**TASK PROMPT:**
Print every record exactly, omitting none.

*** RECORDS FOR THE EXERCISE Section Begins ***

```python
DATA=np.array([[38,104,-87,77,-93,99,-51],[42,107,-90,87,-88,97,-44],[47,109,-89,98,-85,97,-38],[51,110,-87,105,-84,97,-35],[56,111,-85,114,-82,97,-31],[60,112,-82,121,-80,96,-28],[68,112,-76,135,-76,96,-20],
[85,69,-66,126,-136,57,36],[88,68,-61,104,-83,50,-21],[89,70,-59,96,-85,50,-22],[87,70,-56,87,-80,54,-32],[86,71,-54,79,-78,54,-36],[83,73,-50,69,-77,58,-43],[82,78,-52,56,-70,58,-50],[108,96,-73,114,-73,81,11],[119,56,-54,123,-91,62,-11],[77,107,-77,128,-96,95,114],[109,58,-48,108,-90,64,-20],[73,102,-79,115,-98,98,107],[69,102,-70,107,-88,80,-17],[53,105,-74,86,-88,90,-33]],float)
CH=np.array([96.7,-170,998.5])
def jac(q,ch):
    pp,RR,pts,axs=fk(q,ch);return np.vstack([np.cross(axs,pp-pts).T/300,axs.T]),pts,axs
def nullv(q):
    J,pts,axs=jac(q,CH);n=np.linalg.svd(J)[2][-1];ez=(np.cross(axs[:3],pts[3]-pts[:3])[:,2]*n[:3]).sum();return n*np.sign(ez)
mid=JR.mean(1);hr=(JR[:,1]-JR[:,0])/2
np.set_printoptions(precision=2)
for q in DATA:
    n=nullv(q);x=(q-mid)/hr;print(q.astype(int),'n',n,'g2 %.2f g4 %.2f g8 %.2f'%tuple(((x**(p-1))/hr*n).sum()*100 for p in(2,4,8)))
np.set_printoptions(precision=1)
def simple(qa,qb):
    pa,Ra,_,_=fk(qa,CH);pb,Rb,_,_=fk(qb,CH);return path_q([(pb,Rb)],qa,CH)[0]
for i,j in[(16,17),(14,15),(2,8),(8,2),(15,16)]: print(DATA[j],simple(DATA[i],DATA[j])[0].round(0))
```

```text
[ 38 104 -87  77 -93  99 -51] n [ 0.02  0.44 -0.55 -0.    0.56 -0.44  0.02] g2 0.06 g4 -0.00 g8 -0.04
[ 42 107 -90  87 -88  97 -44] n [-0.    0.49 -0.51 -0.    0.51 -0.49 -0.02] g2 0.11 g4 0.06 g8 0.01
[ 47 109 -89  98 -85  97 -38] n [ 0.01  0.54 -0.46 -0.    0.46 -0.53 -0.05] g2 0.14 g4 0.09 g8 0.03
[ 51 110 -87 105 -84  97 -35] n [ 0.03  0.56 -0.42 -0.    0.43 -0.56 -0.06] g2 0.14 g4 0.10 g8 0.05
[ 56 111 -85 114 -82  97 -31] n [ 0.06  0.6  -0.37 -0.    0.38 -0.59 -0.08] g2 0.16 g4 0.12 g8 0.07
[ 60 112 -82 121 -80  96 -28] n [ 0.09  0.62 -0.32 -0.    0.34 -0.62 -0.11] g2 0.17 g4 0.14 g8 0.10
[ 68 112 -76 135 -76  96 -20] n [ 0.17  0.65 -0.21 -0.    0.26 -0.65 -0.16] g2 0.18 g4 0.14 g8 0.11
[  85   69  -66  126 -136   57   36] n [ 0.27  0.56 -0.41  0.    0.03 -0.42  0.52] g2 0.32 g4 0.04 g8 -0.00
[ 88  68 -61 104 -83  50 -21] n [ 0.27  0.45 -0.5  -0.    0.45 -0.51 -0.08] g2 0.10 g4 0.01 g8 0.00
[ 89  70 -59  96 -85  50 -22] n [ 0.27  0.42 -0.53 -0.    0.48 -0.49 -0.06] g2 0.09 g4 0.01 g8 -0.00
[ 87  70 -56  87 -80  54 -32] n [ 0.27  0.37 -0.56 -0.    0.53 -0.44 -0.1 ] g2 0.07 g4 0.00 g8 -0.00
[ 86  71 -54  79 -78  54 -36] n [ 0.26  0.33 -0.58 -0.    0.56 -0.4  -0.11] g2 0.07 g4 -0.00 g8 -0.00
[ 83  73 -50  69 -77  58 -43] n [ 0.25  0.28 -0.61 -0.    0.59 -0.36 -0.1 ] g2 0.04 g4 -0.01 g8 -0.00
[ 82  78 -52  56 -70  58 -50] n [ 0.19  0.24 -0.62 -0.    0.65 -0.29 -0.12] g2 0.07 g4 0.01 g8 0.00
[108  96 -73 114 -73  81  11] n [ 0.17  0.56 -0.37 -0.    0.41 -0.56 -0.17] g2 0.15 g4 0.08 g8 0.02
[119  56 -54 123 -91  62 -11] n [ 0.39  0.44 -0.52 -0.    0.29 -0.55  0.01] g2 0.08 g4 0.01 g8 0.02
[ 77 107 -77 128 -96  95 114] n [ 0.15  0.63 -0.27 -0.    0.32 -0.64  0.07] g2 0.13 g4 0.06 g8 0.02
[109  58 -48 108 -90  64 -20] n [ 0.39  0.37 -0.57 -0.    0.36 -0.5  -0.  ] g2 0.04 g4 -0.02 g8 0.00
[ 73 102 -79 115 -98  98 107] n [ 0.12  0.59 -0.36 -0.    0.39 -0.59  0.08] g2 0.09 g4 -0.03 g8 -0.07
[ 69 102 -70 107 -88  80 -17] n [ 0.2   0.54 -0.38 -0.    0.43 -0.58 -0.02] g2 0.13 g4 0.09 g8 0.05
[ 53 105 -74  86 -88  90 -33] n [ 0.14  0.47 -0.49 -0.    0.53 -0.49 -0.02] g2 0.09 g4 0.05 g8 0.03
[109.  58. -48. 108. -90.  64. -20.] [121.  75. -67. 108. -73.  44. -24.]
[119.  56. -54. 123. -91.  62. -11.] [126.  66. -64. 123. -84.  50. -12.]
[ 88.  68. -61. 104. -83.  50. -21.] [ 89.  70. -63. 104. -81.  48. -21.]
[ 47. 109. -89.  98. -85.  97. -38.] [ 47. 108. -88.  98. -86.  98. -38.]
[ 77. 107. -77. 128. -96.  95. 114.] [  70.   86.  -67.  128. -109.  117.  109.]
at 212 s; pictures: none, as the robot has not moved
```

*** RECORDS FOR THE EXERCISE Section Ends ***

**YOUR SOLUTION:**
```python
DATA=np.array([[38,104,-87,77,-93,99,-51],[42,107,-90,87,-88,97,-44],[47,109,-89,98,-85,97,-38],[51,110,-87,105,-84,97,-35],[56,111,-85,114,-82,97,-31],[60,112,-82,121,-80,96,-28],[68,112,-76,135,-76,96,-20],
[85,69,-66,126,-136,57,36],[88,68,-61,104,-83,50,-21],[89,70,-59,96,-85,50,-22],[87,70,-56,87,-80,54,-32],[86,71,-54,79,-78,54,-36],[83,73,-50,69,-77,58,-43],[82,78,-52,56,-70,58,-50],[108,96,-73,114,-73,81,11],[119,56,-54,123,-91,62,-11],[77,107,-77,128,-96,95,114],[109,58,-48,108,-90,64,-20],[73,102,-79,115,-98,98,107],[69,102,-70,107,-88,80,-17],[53,105,-74,86,-88,90,-33]],float)
CH=np.array([96.7,-170,998.5])
def jac(q,ch):
    pp,RR,pts,axs=fk(q,ch);return np.vstack([np.cross(axs,pp-pts).T/300,axs.T]),pts,axs
def nullv(q):
    J,pts,axs=jac(q,CH);n=np.linalg.svd(J)[2][-1];ez=(np.cross(axs[:3],pts[3]-pts[:3])[:,2]*n[:3]).sum();return n*np.sign(ez)
mid=JR.mean(1);hr=(JR[:,1]-JR[:,0])/2
np.set_printoptions(precision=2)
for q in DATA:
    n=nullv(q);x=(q-mid)/hr;print(q.astype(int),'n',n,'g2 %.2f g4 %.2f g8 %.2f'%tuple(((x**(p-1))/hr*n).sum()*100 for p in(2,4,8)))
np.set_printoptions(precision=1)
def simple(qa,qb):
    pa,Ra,_,_=fk(qa,CH);pb,Rb,_,_=fk(qb,CH);return path_q([(pb,Rb)],qa,CH)[0]
for i,j in[(16,17),(14,15),(2,8),(8,2),(15,16)]: print(DATA[j],simple(DATA[i],DATA[j])[0].round(0))
```

```text
[ 38 104 -87  77 -93  99 -51] n [ 0.02  0.44 -0.55 -0.    0.56 -0.44  0.02] g2 0.06 g4 -0.00 g8 -0.04
[ 42 107 -90  87 -88  97 -44] n [-0.    0.49 -0.51 -0.    0.51 -0.49 -0.02] g2 0.11 g4 0.06 g8 0.01
[ 47 109 -89  98 -85  97 -38] n [ 0.01  0.54 -0.46 -0.    0.46 -0.53 -0.05] g2 0.14 g4 0.09 g8 0.03
[ 51 110 -87 105 -84  97 -35] n [ 0.03  0.56 -0.42 -0.    0.43 -0.56 -0.06] g2 0.14 g4 0.10 g8 0.05
[ 56 111 -85 114 -82  97 -31] n [ 0.06  0.6  -0.37 -0.    0.38 -0.59 -0.08] g2 0.16 g4 0.12 g8 0.07
[ 60 112 -82 121 -80  96 -28] n [ 0.09  0.62 -0.32 -0.    0.34 -0.62 -0.11] g2 0.17 g4 0.14 g8 0.10
[ 68 112 -76 135 -76  96 -20] n [ 0.17  0.65 -0.21 -0.    0.26 -0.65 -0.16] g2 0.18 g4 0.14 g8 0.11
[  85   69  -66  126 -136   57   36] n [ 0.27  0.56 -0.41  0.    0.03 -0.42  0.52] g2 0.32 g4 0.04 g8 -0.00
[ 88  68 -61 104 -83  50 -21] n [ 0.27  0.45 -0.5  -0.    0.45 -0.51 -0.08] g2 0.10 g4 0.01 g8 0.00
[ 89  70 -59  96 -85  50 -22] n [ 0.27  0.42 -0.53 -0.    0.48 -0.49 -0.06] g2 0.09 g4 0.01 g8 -0.00
[ 87  70 -56  87 -80  54 -32] n [ 0.27  0.37 -0.56 -0.    0.53 -0.44 -0.1 ] g2 0.07 g4 0.00 g8 -0.00
[ 86  71 -54  79 -78  54 -36] n [ 0.26  0.33 -0.58 -0.    0.56 -0.4  -0.11] g2 0.07 g4 -0.00 g8 -0.00
[ 83  73 -50  69 -77  58 -43] n [ 0.25  0.28 -0.61 -0.    0.59 -0.36 -0.1 ] g2 0.04 g4 -0.01 g8 -0.00
[ 82  78 -52  56 -70  58 -50] n [ 0.19  0.24 -0.62 -0.    0.65 -0.29 -0.12] g2 0.07 g4 0.01 g8 0.00
[108  96 -73 114 -73  81  11] n [ 0.17  0.56 -0.37 -0.    0.41 -0.56 -0.17] g2 0.15 g4 0.08 g8 0.02
[119  56 -54 123 -91  62 -11] n [ 0.39  0.44 -0.52 -0.    0.29 -0.55  0.01] g2 0.08 g4 0.01 g8 0.02
[ 77 107 -77 128 -96  95 114] n [ 0.15  0.63 -0.27 -0.    0.32 -0.64  0.07] g2 0.13 g4 0.06 g8 0.02
[109  58 -48 108 -90  64 -20] n [ 0.39  0.37 -0.57 -0.    0.36 -0.5  -0.  ] g2 0.04 g4 -0.02 g8 0.00
[ 73 102 -79 115 -98  98 107] n [ 0.12  0.59 -0.36 -0.    0.39 -0.59  0.08] g2 0.09 g4 -0.03 g8 -0.07
[ 69 102 -70 107 -88  80 -17] n [ 0.2   0.54 -0.38 -0.    0.43 -0.58 -0.02] g2 0.13 g4 0.09 g8 0.05
[ 53 105 -74  86 -88  90 -33] n [ 0.14  0.47 -0.49 -0.    0.53 -0.49 -0.02] g2 0.09 g4 0.05 g8 0.03
[109.  58. -48. 108. -90.  64. -20.] [121.  75. -67. 108. -73.  44. -24.]
[119.  56. -54. 123. -91.  62. -11.] [126.  66. -64. 123. -84.  50. -12.]
[ 88.  68. -61. 104. -83.  50. -21.] [ 89.  70. -63. 104. -81.  48. -21.]
[ 47. 109. -89.  98. -85.  97. -38.] [ 47. 108. -88.  98. -86.  98. -38.]
[ 77. 107. -77. 128. -96.  95. 114.] [  70.   86.  -67.  128. -109.  117.  109.]
at 212 s; pictures: none, as the robot has not moved
```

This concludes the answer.